SAN
FRANCISCO - Een doorsnee brein verschilt in niets
van dat van een geniale wiskundige. Iedereen beschikt
over dezelfde wiskundige basisinstrumenten. Het
verschil zit hem in het abstractievermogen en vooral:
oefening, zo meldde maandag de internet-nieuwsdienst
Hotwired.
De
stelling werd verdedigd door Keith Devlin op een
wetenschappelijk congres in San Francisco. Kevlin,
zelf een wiskundige en decaan van de wetenschapsfaculteit
van Saint Mary's College in Californië, schreef
onlangs het boek The Math Gene (Het Wiskundegen)

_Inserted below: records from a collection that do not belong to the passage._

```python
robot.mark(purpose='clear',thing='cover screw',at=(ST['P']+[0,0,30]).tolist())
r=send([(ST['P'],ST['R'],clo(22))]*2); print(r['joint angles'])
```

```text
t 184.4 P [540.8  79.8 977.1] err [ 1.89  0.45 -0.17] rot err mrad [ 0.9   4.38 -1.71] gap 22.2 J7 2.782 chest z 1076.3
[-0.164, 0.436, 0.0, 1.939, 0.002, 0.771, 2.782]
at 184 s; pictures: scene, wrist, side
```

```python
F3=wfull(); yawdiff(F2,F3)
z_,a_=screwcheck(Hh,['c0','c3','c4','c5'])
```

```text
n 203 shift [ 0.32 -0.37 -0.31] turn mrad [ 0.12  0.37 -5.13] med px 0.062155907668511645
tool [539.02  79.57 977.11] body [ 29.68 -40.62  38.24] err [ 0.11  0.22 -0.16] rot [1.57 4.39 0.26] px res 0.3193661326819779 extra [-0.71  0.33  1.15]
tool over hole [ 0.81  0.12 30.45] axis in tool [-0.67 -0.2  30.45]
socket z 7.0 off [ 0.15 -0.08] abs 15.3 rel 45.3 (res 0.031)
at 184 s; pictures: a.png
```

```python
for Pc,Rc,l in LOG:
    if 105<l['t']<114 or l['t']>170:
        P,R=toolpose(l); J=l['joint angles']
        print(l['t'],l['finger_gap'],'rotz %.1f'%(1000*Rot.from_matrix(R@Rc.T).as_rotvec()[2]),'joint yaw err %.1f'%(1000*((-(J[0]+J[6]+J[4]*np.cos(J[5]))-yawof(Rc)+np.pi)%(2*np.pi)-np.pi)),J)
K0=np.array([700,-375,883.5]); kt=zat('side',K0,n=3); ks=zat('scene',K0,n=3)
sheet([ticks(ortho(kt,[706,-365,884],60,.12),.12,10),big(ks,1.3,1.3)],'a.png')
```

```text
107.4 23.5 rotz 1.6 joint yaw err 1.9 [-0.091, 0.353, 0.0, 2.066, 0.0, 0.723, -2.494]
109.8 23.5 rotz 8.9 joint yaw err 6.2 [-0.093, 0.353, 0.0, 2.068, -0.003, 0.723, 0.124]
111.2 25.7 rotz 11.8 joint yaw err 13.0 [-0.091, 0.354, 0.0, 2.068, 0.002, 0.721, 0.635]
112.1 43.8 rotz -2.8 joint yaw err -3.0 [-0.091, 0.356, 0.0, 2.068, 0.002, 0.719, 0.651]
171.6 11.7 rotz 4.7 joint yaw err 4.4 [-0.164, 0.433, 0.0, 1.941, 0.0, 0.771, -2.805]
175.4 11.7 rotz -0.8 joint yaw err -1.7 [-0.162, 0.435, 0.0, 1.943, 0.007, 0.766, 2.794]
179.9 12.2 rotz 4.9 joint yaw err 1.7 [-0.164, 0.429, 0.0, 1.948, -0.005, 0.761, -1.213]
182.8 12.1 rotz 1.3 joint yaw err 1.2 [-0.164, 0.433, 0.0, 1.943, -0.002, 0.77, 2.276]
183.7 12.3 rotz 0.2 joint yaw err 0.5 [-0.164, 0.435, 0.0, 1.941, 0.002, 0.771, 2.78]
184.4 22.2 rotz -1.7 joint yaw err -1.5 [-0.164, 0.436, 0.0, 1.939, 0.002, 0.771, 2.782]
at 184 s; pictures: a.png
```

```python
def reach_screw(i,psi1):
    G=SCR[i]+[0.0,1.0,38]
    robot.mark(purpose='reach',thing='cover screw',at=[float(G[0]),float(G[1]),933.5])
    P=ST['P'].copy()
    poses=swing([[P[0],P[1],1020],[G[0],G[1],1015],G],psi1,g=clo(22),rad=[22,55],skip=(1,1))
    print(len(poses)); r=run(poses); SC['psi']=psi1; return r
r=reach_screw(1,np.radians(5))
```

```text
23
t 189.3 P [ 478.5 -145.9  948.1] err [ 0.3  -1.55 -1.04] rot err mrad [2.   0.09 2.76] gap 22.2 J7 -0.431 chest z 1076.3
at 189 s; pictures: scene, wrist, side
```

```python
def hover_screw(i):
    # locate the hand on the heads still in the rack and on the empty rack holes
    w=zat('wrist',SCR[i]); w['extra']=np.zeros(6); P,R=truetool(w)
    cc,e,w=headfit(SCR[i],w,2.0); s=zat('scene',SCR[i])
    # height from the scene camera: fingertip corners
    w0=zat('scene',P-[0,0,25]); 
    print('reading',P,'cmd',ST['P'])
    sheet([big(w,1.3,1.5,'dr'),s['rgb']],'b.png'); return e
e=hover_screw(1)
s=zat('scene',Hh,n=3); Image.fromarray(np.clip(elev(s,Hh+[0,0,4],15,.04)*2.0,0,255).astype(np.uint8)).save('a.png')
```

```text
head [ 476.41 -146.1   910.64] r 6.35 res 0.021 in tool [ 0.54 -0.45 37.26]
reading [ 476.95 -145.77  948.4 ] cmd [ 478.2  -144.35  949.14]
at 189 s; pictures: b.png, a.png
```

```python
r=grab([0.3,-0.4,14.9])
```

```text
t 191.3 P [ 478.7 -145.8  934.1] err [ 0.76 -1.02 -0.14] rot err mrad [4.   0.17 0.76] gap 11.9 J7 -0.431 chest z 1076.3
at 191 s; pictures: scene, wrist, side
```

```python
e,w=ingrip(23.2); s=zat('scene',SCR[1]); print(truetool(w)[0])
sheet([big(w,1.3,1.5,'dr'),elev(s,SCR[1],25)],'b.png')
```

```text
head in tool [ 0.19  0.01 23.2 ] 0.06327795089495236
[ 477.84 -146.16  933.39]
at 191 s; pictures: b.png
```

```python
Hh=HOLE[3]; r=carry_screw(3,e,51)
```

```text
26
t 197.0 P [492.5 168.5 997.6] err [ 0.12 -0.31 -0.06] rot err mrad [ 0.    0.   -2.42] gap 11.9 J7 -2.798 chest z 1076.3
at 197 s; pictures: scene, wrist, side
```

over de oorsprong van het menselijke wiskundig denken.
Alle
breinen zijn gelijk, zo luidde de kernboodschap
van Devlins betoog. Wie voor elementaire rekensommetjes
in paniek naar de rekenmachine grijpt, beschikt
desondanks over dezelfde wiskundige capaciteiten
als een rekenwonder.
De
meeste wiskunde is ten hoogste enkele duizenden
jaren oud, en wat op de universiteit wordt aangeleerd
dateert vaak van minder dan driehonderd jaar geleden,
zei Devlin. Niets wijst erop dat de hersenen de
laatste duizend jaar plots ingrijpend veranderd
zouden zijn. Dat impliceert dat wiskundig denken
een amalgaam is van negen mentale basisfuncties.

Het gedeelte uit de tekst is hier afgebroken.